Using Slotted Bases

Slotted Bases

Overview: Slotted Wooden Bases are available in a variety of sizes and shapes. Some are made of solid wood and others are laminated. The size of the slot can vary as well.

Illustrated below: 8” x 8” Square Slotted Base, 1/2” Flat Reed Stakes

Example Pattern/Basket: Shelly’s Basket by Beth Hester

Choose a base size then choose your stake material. The space between stakes may run from 1/4” to 3/8”, depending on the base and the design of your basket. For stakes you may want to choose one of the following: Flat Reed, Flat Oval Reed, Cane, Ash or Hickory Bark.

Find Center

Getting Started: Sand your base and apply the finish of your choice, allowing finish to dry. Place the inside of the base upward and mark the center, just above the slot, on each side of your base, dividing the base into quarters.

If using a round or oval-shaped base, trace the base onto a piece of paper, cut out the shape, and fold the pattern in half and in half again—creasing at each fold. Open the pattern and mark your base at the fold lines.

Check the fit of a few stakes into the slot. If the stakes are too thick to be easily inserted here are a couple of suggestions: sand the inside of the slot, use pliers to pinch and flatten the end of the thicker stakes, or carve some of the thickness from the rough side of the stake. You want the stakes to fit snugly.

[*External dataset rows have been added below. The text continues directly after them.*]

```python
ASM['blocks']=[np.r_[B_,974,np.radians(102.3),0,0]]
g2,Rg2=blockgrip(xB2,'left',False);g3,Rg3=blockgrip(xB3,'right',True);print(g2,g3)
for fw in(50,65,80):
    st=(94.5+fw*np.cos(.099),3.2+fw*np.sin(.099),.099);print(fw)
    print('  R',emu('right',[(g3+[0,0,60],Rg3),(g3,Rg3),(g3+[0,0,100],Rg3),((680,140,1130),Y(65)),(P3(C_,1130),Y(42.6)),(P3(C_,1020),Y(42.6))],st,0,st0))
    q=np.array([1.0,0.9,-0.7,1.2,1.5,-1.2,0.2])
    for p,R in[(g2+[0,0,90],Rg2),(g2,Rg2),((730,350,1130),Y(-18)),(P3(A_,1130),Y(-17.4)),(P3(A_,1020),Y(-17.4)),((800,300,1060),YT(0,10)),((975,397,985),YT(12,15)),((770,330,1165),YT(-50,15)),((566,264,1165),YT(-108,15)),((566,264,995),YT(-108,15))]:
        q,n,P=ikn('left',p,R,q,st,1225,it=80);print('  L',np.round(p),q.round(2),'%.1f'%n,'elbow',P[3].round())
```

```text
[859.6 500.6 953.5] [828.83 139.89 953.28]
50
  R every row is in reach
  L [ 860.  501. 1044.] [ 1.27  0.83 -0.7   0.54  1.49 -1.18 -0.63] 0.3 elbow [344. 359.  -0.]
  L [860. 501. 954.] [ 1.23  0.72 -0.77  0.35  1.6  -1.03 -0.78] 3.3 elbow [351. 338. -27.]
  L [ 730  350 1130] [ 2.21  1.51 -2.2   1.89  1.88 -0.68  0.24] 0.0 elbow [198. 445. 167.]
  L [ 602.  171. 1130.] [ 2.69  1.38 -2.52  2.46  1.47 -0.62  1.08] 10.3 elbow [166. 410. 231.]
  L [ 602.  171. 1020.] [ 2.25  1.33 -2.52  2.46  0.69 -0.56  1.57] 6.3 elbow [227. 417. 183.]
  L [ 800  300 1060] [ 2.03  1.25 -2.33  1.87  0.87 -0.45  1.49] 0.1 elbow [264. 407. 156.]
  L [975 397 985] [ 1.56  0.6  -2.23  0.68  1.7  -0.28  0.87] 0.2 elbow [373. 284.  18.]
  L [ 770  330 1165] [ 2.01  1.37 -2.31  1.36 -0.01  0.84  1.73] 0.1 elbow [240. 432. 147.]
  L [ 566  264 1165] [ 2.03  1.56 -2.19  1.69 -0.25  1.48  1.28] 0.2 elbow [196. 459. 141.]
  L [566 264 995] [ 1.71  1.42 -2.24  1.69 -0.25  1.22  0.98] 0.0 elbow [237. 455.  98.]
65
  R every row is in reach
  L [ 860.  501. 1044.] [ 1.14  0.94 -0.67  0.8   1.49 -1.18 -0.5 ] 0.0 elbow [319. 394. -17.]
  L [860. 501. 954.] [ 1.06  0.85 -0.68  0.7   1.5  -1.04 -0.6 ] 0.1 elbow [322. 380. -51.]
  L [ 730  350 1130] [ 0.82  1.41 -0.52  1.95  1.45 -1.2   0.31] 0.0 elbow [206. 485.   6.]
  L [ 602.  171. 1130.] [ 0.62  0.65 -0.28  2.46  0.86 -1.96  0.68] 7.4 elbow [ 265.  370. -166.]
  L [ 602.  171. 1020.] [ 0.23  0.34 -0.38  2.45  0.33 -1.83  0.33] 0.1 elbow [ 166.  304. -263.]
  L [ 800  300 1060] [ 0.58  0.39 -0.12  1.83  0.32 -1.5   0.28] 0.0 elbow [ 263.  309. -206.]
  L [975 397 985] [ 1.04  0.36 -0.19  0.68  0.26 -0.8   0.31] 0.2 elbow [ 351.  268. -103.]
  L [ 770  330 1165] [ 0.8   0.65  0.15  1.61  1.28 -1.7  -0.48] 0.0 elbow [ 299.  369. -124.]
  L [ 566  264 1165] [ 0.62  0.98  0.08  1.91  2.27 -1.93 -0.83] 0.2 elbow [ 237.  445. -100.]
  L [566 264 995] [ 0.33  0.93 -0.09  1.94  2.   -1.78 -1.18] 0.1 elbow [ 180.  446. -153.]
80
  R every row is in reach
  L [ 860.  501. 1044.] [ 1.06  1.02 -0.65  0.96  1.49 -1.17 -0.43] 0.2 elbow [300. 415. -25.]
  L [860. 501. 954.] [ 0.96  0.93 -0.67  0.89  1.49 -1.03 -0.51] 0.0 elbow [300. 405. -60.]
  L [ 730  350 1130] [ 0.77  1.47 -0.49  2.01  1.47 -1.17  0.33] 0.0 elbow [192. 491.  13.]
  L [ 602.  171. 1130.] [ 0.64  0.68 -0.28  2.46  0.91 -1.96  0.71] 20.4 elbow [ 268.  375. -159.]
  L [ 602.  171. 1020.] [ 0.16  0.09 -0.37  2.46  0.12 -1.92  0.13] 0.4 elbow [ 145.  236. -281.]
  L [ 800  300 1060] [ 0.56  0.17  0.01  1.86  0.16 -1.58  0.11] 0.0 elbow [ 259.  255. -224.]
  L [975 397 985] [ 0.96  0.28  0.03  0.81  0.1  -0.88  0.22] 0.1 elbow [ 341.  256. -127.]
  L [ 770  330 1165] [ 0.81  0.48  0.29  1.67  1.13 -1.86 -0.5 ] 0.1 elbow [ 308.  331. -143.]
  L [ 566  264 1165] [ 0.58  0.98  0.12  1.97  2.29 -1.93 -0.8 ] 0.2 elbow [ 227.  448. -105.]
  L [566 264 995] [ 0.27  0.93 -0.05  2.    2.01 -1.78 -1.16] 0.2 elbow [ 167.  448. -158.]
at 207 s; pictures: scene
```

For this basket I sorted through some 1/2” Flat Reed and chose the heavier-weight material for my stakes. I cut the stakes to length, soaked them for just a minute, then laid them on a towel to drain and mellow. As my stakes were a bit thick for the slot, I sanded the slot & flattened the end of each stake by pinching it with pliers.

Start Twining

With rough side up, I inserted a stake at each center mark then added 4 more stakes on each side of the center stake (for a total of 9 stakes per side). Stakes were positioned about 3/8” apart and spread out like the spokes of a wheel. After all stakes were in place I double-checked my count.

The first few rows of this basket were twined with #2 Round Reed. To assist my start, I used pliers, to flatten the end of both pieces of #2 Round then inserted each piece into the slot before twining.

Finish Twining

After twining 3 rows, I secured the ends of the #2 under the previous row before trimming. I ‘reseated’ the stakes by pushing each one as deep into the slot as possible before re-wetting the stakes and creasing them upward.

apply glue to the edge

Once the basket is completed, you may want to run a bead of clear-drying glue around the inside and outside edge of the base.